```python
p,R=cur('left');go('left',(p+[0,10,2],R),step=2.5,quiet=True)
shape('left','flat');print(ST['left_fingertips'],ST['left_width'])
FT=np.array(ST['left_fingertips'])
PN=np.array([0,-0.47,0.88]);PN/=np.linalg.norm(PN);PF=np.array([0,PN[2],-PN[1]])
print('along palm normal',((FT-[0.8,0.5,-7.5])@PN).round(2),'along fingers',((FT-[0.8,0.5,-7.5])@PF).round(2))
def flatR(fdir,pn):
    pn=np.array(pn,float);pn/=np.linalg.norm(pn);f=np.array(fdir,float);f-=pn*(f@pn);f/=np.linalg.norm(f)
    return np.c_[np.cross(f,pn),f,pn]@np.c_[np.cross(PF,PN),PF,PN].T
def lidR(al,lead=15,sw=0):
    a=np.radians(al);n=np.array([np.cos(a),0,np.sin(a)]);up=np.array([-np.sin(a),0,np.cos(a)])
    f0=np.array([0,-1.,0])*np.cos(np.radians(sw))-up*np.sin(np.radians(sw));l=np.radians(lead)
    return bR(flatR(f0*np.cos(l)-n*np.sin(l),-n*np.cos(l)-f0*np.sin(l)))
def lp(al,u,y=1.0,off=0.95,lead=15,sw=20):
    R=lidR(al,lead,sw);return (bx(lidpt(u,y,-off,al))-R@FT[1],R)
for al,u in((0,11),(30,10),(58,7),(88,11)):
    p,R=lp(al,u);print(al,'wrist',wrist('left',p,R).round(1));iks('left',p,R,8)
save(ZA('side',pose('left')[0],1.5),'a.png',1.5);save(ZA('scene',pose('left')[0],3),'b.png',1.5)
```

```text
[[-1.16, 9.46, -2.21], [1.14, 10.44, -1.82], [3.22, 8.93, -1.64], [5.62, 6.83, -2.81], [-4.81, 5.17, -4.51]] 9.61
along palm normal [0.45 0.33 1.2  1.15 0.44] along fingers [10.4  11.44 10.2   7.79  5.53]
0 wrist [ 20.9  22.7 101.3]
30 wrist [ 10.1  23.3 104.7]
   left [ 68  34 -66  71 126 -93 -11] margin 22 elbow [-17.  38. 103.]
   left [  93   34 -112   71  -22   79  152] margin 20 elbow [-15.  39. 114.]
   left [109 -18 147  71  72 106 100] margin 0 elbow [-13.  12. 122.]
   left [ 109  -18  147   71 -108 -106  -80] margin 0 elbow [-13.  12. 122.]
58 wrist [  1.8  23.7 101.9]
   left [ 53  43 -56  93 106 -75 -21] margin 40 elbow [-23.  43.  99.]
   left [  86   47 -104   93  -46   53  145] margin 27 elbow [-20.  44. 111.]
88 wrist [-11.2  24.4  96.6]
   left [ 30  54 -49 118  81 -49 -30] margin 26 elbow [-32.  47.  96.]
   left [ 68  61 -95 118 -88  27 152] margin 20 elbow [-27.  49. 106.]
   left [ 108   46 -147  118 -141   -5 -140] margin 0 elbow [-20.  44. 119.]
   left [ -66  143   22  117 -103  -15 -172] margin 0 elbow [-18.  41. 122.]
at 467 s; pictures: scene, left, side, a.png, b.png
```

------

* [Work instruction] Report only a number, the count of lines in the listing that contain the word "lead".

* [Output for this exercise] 4